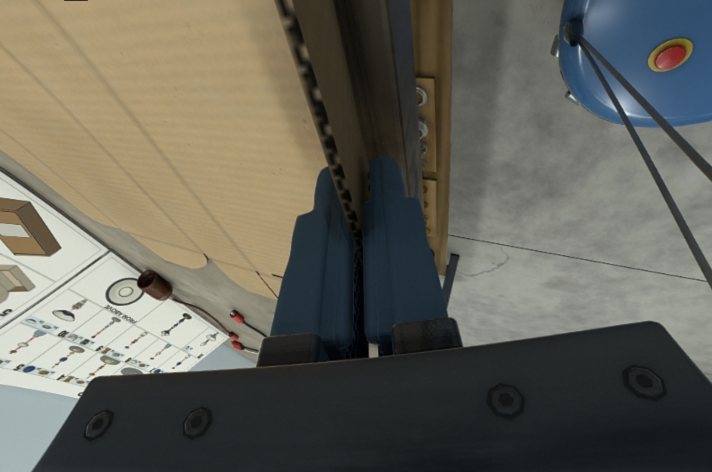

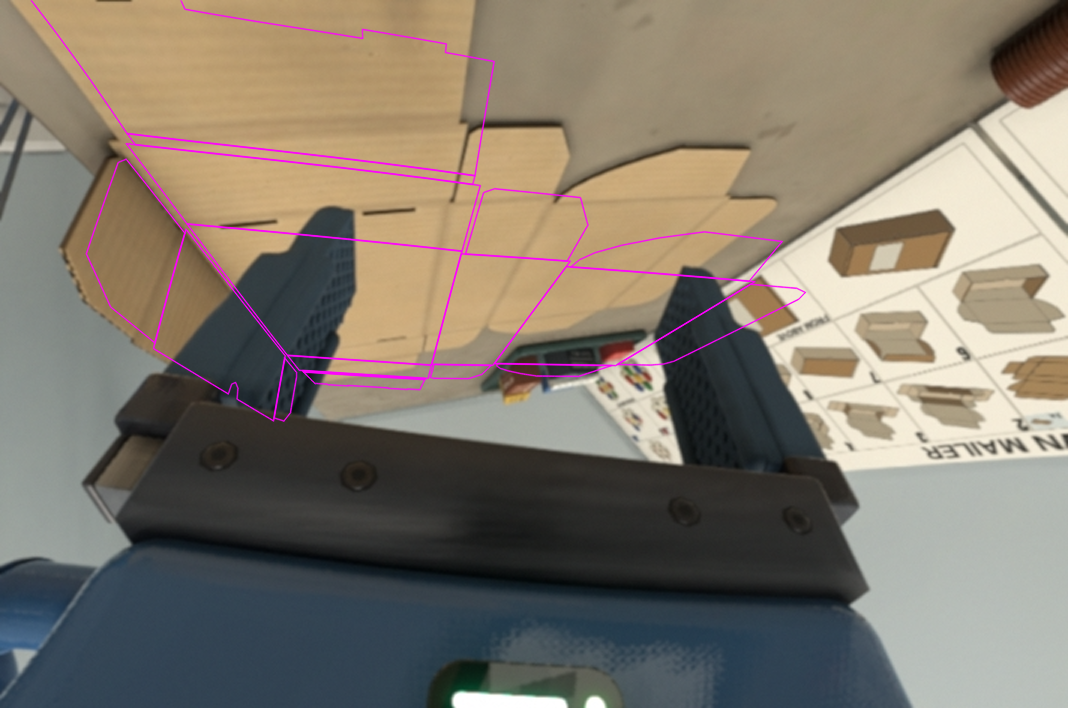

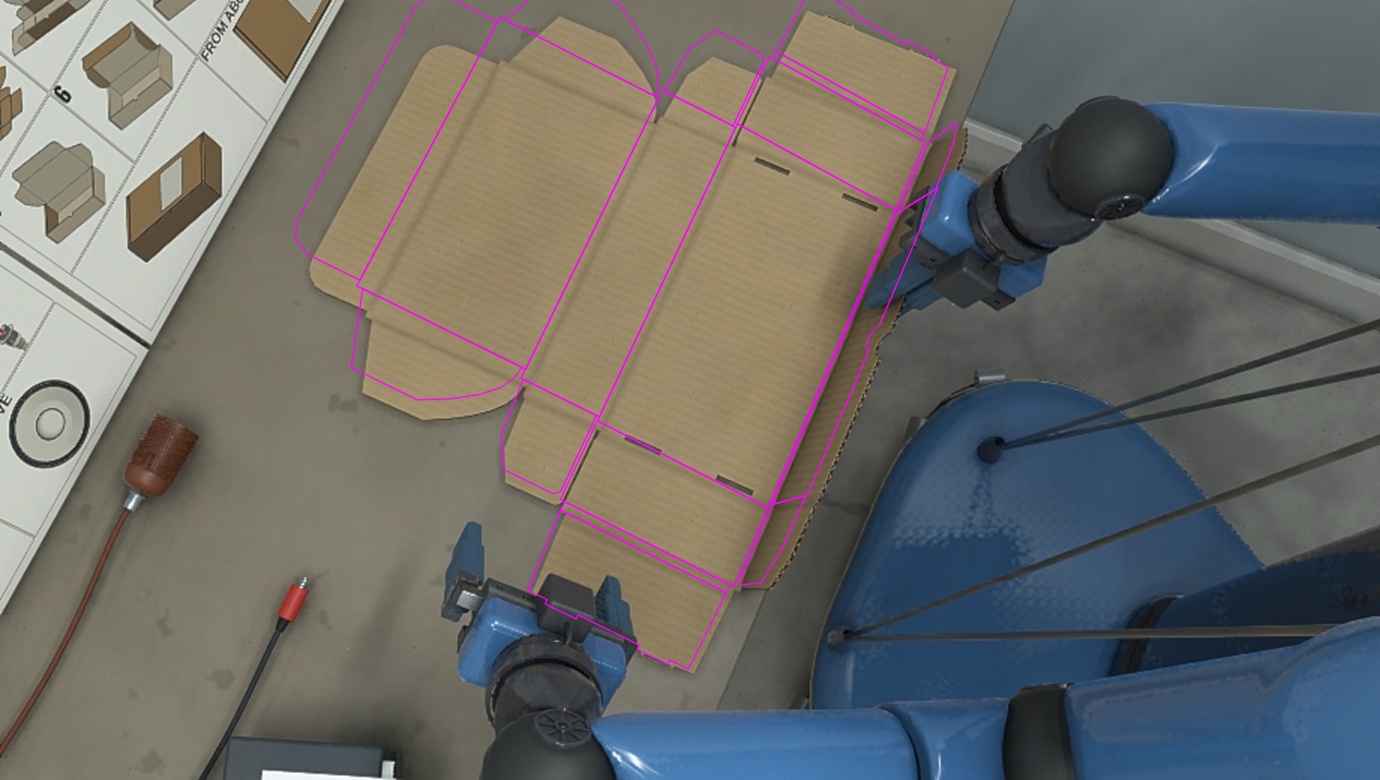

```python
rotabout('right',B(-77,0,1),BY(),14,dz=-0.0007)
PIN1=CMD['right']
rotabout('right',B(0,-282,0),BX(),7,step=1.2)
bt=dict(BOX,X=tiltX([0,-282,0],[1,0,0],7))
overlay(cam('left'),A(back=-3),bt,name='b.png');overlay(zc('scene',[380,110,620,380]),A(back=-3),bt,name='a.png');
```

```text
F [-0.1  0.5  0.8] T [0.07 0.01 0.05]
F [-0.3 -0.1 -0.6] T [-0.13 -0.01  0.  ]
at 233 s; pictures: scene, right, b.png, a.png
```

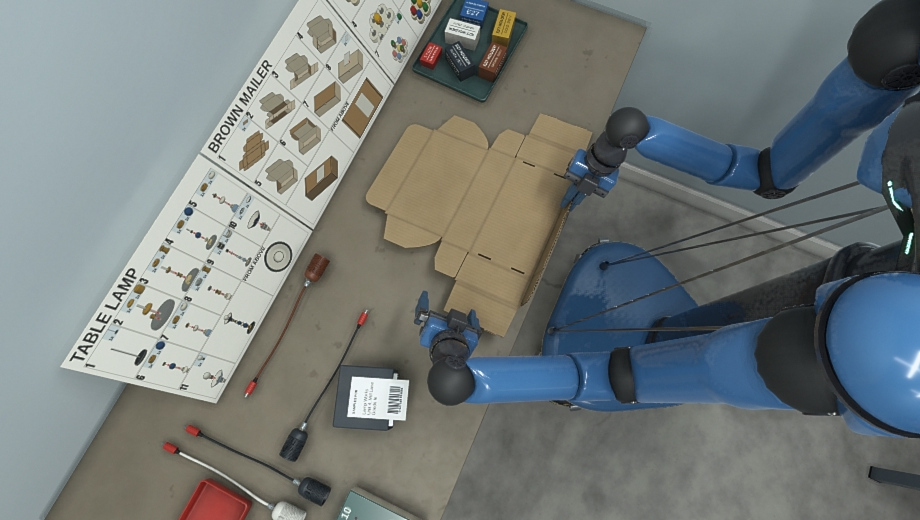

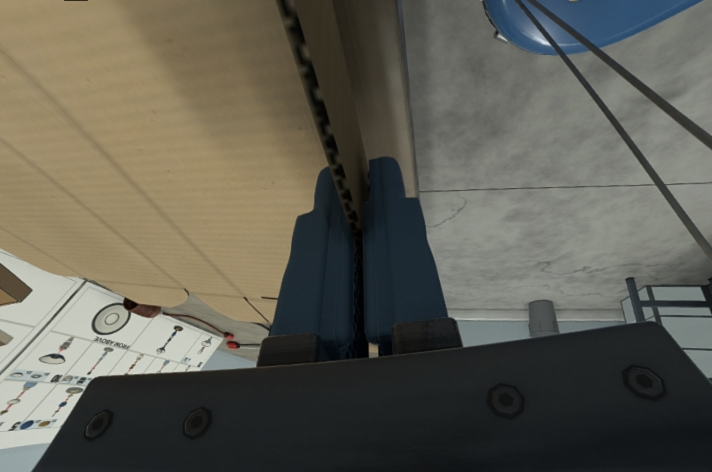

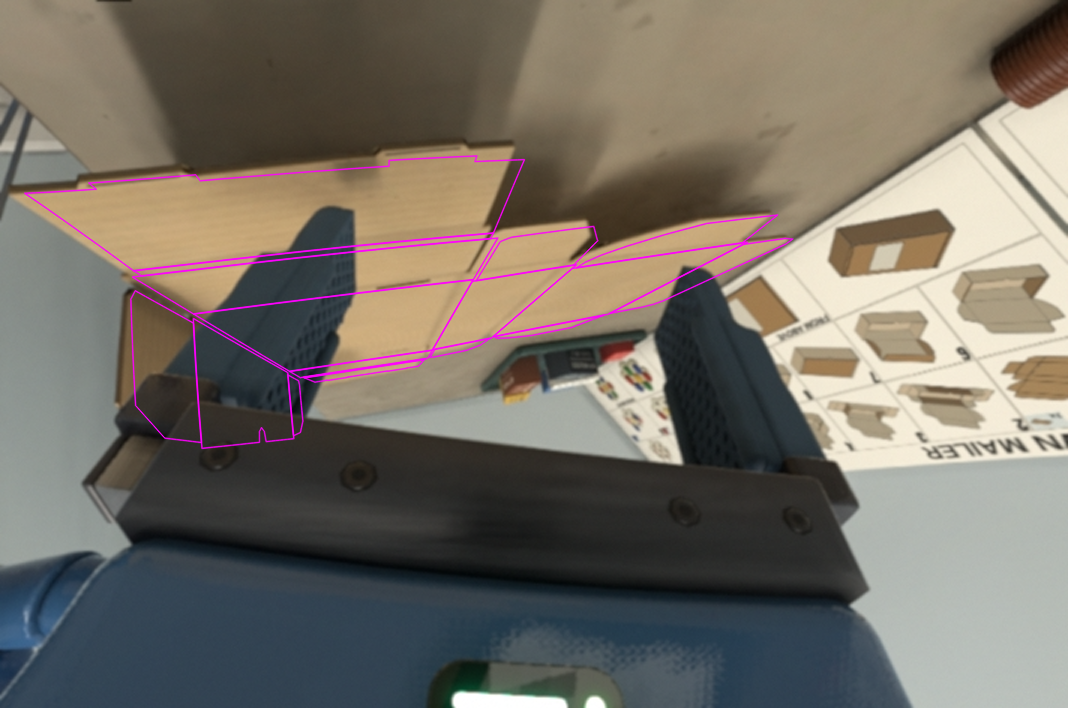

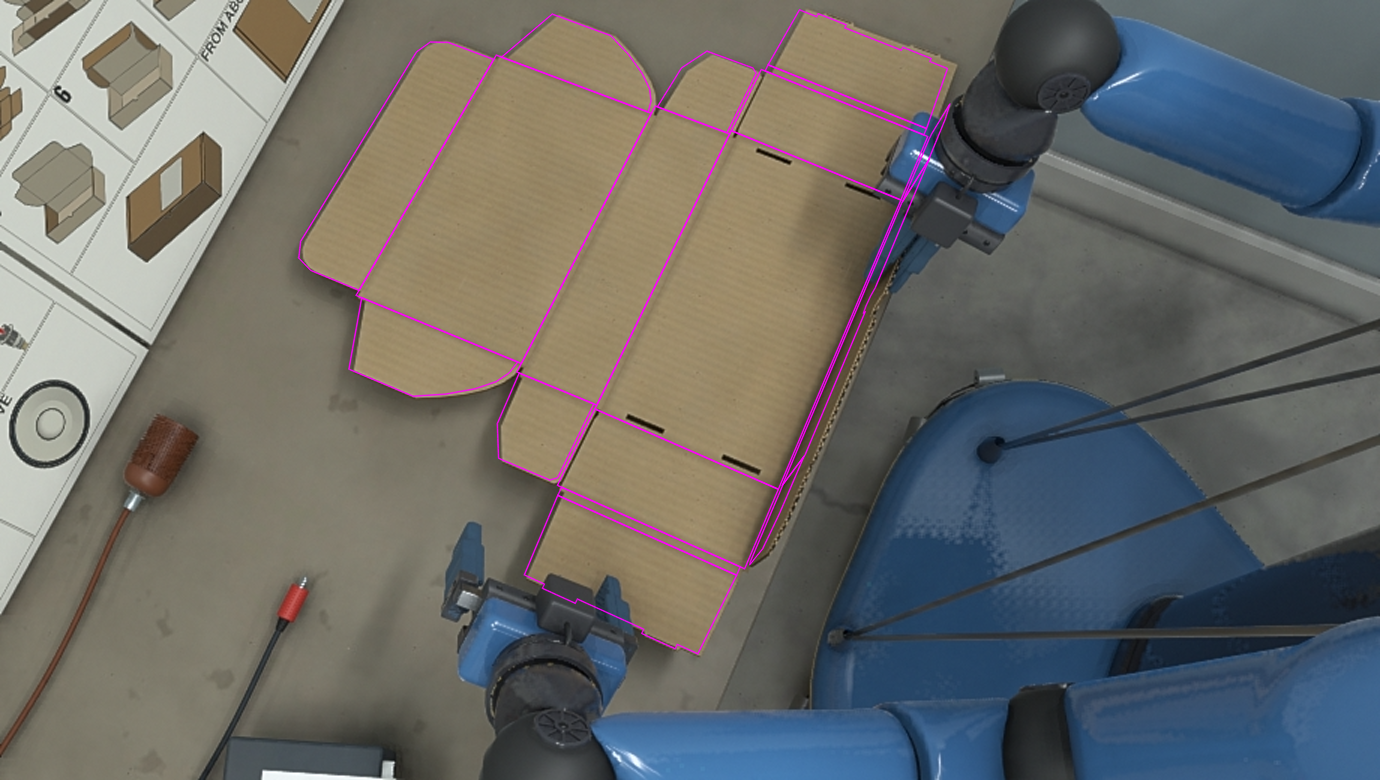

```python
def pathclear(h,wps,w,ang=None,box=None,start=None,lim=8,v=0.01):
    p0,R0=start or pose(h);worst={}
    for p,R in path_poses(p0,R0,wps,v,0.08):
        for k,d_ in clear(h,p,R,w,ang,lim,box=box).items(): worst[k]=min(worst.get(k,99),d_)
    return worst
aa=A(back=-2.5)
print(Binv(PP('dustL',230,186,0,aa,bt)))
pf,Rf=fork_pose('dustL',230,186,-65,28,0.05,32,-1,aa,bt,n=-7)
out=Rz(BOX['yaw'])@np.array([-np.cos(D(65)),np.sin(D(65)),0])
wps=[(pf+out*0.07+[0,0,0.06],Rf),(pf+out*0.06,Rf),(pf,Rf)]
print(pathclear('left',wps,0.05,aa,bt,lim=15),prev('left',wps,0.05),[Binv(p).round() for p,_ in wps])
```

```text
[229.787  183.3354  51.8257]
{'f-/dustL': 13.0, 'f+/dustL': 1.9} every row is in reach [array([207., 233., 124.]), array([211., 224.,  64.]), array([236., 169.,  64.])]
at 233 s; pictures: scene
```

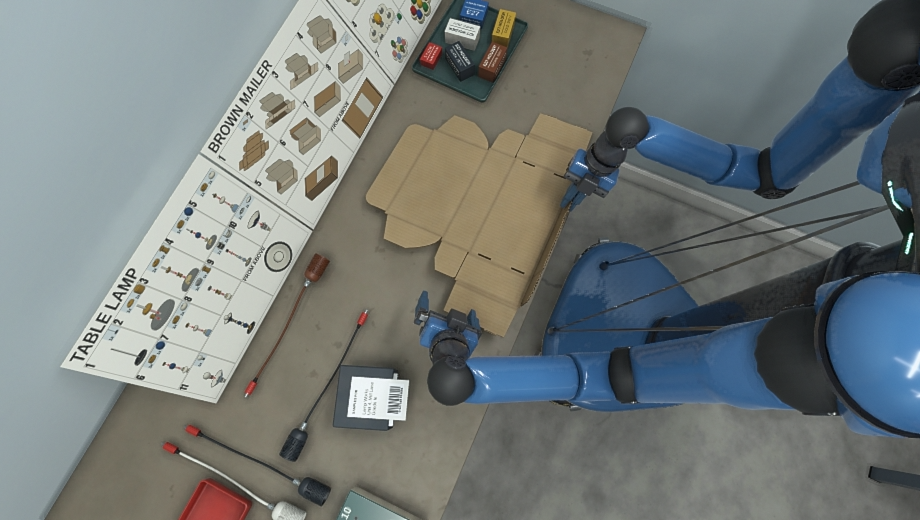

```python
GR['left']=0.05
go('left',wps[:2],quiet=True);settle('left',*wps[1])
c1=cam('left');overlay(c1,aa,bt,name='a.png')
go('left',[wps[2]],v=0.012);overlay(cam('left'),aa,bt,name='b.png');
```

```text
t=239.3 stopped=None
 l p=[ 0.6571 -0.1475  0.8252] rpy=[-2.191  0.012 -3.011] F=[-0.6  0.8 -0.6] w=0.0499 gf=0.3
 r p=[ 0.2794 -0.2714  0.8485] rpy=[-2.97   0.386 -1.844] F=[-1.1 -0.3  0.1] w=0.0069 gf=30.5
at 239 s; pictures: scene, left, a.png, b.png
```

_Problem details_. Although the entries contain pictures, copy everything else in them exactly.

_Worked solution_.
```python
rotabout('right',B(-77,0,1),BY(),14,dz=-0.0007)
PIN1=CMD['right']
rotabout('right',B(0,-282,0),BX(),7,step=1.2)
bt=dict(BOX,X=tiltX([0,-282,0],[1,0,0],7))
overlay(cam('left'),A(back=-3),bt,name='b.png');overlay(zc('scene',[380,110,620,380]),A(back=-3),bt,name='a.png');
```

```text
F [-0.1  0.5  0.8] T [0.07 0.01 0.05]
F [-0.3 -0.1 -0.6] T [-0.13 -0.01  0.  ]
at 233 s; pictures: scene, right, b.png, a.png
```





```python
def pathclear(h,wps,w,ang=None,box=None,start=None,lim=8,v=0.01):
    p0,R0=start or pose(h);worst={}
    for p,R in path_poses(p0,R0,wps,v,0.08):
        for k,d_ in clear(h,p,R,w,ang,lim,box=box).items(): worst[k]=min(worst.get(k,99),d_)
    return worst
aa=A(back=-2.5)
print(Binv(PP('dustL',230,186,0,aa,bt)))
pf,Rf=fork_pose('dustL',230,186,-65,28,0.05,32,-1,aa,bt,n=-7)
out=Rz(BOX['yaw'])@np.array([-np.cos(D(65)),np.sin(D(65)),0])
wps=[(pf+out*0.07+[0,0,0.06],Rf),(pf+out*0.06,Rf),(pf,Rf)]
print(pathclear('left',wps,0.05,aa,bt,lim=15),prev('left',wps,0.05),[Binv(p).round() for p,_ in wps])
```

```text
[229.787  183.3354  51.8257]
{'f-/dustL': 13.0, 'f+/dustL': 1.9} every row is in reach [array([207., 233., 124.]), array([211., 224.,  64.]), array([236., 169.,  64.])]
at 233 s; pictures: scene
```


```python
GR['left']=0.05
go('left',wps[:2],quiet=True);settle('left',*wps[1])
c1=cam('left');overlay(c1,aa,bt,name='a.png')
go('left',[wps[2]],v=0.012);overlay(cam('left'),aa,bt,name='b.png');
```

```text
t=239.3 stopped=None
 l p=[ 0.6571 -0.1475  0.8252] rpy=[-2.191  0.012 -3.011] F=[-0.6  0.8 -0.6] w=0.0499 gf=0.3
 r p=[ 0.2794 -0.2714  0.8485] rpy=[-2.97   0.386 -1.844] F=[-1.1 -0.3  0.1] w=0.0069 gf=30.5
at 239 s; pictures: scene, left, a.png, b.png
```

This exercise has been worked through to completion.